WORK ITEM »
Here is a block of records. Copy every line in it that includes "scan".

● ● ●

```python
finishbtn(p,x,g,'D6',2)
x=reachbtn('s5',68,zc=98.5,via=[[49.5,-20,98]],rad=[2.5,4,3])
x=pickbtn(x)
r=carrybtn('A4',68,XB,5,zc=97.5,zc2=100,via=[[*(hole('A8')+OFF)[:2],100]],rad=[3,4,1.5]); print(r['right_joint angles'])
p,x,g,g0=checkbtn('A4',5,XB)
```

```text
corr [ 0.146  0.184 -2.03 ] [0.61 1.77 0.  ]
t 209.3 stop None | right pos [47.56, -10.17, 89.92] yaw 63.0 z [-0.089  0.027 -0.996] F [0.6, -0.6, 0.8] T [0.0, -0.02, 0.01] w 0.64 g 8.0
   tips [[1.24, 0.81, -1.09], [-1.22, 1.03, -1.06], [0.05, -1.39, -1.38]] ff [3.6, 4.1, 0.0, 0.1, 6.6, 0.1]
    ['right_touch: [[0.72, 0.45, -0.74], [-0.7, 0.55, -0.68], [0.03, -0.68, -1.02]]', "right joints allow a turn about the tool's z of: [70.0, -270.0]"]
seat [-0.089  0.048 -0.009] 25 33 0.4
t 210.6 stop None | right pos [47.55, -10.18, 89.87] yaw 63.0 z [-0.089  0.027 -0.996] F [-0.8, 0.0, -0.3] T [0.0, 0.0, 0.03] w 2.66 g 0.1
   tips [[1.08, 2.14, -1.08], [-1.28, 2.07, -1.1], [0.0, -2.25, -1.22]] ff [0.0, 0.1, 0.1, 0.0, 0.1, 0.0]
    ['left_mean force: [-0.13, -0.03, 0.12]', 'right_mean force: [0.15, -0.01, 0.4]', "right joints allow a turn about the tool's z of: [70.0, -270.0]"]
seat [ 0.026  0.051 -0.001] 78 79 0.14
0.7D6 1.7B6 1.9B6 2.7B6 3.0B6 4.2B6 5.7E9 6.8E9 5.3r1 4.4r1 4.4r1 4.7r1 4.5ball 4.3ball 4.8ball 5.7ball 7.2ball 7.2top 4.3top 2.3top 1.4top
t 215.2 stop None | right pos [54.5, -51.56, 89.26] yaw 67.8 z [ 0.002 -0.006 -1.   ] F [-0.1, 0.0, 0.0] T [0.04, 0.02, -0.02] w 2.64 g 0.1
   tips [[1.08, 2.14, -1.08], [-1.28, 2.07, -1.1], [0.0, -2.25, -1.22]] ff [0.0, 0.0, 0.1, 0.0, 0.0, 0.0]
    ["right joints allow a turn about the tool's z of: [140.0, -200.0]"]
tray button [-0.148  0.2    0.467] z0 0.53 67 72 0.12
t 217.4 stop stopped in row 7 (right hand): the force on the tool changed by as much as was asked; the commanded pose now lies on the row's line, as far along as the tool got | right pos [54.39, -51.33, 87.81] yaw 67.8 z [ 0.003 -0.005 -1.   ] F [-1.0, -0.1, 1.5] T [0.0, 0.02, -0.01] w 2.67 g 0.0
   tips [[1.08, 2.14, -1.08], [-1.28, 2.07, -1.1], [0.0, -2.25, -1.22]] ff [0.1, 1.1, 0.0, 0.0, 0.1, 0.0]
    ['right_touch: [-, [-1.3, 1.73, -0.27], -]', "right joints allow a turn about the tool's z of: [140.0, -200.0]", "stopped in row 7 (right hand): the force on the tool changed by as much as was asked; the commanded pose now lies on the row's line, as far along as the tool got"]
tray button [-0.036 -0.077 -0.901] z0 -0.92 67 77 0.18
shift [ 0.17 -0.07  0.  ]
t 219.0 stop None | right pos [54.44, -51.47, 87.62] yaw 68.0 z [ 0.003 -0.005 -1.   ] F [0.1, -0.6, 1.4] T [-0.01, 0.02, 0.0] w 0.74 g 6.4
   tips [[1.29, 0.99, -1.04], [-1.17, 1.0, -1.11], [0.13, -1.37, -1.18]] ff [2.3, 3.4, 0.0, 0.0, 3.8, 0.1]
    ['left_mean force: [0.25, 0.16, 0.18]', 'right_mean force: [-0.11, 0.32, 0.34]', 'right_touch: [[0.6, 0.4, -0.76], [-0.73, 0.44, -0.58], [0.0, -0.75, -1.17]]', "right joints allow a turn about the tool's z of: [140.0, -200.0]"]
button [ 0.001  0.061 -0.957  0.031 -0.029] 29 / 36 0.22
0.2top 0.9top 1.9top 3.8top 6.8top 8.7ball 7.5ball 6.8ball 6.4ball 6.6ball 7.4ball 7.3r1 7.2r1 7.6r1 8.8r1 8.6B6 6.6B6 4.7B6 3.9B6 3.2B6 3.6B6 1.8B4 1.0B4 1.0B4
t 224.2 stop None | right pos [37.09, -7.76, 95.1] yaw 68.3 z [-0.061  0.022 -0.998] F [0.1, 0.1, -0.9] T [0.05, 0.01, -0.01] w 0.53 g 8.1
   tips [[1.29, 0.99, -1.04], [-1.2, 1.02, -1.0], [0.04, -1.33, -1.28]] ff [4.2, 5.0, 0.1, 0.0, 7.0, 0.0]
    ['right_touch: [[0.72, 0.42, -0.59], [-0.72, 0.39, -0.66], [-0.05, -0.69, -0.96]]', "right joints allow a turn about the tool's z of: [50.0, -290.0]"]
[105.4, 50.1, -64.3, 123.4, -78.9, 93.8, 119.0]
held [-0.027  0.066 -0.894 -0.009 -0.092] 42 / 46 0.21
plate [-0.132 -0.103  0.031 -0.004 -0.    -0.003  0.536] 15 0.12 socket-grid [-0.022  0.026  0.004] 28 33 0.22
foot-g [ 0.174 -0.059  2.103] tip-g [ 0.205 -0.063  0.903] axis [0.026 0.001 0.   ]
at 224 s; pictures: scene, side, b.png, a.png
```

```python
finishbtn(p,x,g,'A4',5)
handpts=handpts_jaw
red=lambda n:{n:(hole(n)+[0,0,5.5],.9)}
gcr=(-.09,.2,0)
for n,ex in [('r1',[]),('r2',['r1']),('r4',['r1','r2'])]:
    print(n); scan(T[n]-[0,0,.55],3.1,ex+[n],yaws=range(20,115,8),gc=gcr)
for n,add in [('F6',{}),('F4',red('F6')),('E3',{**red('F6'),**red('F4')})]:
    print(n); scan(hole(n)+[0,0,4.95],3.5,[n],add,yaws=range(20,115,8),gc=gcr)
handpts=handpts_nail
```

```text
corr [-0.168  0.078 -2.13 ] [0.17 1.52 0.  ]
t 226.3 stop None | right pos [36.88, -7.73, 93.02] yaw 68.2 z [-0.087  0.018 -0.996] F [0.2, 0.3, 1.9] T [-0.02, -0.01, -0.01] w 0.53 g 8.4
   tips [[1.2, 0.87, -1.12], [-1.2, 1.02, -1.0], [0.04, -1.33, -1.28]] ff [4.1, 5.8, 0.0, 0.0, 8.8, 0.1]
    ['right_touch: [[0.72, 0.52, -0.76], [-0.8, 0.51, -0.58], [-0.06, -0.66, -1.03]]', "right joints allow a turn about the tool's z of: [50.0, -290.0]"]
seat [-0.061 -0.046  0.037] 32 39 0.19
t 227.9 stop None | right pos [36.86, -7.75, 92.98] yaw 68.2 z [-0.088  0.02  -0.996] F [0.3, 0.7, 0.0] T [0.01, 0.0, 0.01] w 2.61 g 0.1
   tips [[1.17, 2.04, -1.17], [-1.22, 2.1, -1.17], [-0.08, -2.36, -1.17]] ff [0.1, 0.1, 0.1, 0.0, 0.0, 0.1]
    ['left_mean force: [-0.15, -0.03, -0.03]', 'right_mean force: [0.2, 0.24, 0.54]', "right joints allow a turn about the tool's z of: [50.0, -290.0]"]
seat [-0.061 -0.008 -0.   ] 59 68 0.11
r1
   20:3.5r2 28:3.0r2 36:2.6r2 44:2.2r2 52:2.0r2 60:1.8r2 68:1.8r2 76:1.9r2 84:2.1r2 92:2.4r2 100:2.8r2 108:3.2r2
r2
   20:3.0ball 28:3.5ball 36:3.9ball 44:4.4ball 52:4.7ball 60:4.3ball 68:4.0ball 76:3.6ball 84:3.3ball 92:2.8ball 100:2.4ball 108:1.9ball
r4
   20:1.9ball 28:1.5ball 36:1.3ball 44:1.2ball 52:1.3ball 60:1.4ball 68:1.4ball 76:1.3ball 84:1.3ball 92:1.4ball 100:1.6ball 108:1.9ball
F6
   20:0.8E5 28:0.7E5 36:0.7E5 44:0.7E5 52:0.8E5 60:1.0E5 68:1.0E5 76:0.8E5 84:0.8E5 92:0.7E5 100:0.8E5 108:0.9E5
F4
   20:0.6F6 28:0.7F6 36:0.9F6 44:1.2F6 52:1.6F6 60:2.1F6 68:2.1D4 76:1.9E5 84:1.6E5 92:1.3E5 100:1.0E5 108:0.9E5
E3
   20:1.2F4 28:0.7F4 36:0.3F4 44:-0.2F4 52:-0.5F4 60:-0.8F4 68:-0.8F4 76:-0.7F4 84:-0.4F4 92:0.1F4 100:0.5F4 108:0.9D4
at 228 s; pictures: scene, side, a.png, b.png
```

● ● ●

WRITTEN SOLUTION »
    print(n); scan(T[n]-[0,0,.55],3.1,ex+[n],yaws=range(20,115,8),gc=gcr)
    print(n); scan(hole(n)+[0,0,4.95],3.5,[n],add,yaws=range(20,115,8),gc=gcr)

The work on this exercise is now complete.